Establishing a pet trust
When setting up a pet trust, you will need to name a trustee, who will be responsible for managing the trust and using the funds to care for your pets. You will also need to name a beneficiary, who will be the person or organization responsible for physically caring for your pets. It is important to choose someone who you trust and who will be able to provide a loving and suitable home for your pets.
In addition to naming a trustee and beneficiary, you will also need to specify the terms of the trust, including how the funds will be used to care for your pets. This can include things like food, veterinary care, grooming, and other necessary expenses. You can also specify any special instructions for the care of your pets, such as certain types of food or veterinary treatments that they may need.
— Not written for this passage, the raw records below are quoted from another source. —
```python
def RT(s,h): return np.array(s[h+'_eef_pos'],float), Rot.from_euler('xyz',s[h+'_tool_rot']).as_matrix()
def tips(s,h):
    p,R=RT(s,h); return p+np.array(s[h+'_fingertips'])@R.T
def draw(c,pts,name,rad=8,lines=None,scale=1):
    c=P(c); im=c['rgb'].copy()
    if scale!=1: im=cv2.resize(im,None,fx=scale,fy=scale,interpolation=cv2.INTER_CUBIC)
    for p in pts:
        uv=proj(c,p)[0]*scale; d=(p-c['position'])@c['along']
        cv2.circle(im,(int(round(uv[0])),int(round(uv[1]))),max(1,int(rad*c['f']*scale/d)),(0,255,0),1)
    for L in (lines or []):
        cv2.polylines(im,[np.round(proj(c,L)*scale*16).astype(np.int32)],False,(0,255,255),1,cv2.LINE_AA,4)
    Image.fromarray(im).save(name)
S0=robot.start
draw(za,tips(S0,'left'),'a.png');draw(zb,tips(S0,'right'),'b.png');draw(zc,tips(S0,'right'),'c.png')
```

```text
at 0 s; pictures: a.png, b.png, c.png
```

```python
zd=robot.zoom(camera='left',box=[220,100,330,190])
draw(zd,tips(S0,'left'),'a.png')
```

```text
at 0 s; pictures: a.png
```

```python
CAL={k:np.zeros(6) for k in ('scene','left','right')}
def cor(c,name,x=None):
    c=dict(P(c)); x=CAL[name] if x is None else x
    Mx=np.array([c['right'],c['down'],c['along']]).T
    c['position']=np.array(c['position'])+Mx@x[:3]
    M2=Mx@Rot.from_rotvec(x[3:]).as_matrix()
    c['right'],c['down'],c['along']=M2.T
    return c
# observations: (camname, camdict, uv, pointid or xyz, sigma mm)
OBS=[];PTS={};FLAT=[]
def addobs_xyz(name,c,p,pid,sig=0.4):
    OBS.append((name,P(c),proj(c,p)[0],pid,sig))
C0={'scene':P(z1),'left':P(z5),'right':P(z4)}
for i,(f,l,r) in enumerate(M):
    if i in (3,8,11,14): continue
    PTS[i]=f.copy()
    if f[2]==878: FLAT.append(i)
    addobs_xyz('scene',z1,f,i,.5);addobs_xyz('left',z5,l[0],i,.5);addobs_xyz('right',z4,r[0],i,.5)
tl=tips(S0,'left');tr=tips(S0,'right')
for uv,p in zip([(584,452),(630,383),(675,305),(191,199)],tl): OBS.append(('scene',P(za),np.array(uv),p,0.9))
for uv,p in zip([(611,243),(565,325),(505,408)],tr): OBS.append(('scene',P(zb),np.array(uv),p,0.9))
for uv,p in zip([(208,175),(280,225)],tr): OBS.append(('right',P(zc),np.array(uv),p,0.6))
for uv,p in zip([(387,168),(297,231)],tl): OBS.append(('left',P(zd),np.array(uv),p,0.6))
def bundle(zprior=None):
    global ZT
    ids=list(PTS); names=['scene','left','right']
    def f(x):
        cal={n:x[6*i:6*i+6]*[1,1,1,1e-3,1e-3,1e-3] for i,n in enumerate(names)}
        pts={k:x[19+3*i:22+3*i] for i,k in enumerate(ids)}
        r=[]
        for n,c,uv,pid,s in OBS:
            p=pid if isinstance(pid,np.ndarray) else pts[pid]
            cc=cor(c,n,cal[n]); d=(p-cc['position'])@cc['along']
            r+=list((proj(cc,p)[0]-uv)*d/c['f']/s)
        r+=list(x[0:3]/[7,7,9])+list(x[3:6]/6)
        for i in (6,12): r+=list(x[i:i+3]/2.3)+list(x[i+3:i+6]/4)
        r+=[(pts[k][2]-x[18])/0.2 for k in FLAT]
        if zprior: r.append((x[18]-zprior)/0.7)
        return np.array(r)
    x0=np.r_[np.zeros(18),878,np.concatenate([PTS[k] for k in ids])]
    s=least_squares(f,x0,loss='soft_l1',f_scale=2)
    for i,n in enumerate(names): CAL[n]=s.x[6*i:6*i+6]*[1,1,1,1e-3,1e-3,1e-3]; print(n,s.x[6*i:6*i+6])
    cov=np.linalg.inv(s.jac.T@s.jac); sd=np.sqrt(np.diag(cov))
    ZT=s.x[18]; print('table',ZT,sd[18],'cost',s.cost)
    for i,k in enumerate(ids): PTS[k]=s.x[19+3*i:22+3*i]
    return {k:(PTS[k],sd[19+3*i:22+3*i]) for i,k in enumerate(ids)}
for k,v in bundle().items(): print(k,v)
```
Once the trust is established, you will need to fund it. This can be done through a variety of methods, such as making a lump sum contribution, setting up a regular contribution plan, or transferring ownership of property or assets to the trust. It is important to work with an attorney to ensure that the trust is properly funded and that all legal requirements are met.
One of the benefits of setting up a pet trust is that it can provide long-term care for your pets, even if you outlive them. In this case, the remaining trust funds can be used to cover the costs of caring for other animals in need, such as those at a local animal shelter.
It is also important to keep in mind that pet trusts are subject to state laws, so it is essential to consult with an attorney who is experienced in this area. You should also regularly review and update the trust as needed, in order to ensure that it continues to meet the needs of your pets and to stay current with any changes in laws.
In conclusion
Overall, setting up a pet trust is a responsible and loving way to ensure that your pets will be protected and cared for even after you are gone. It can provide peace of mind for pet owners and ensure that their beloved companions receive the best possible care.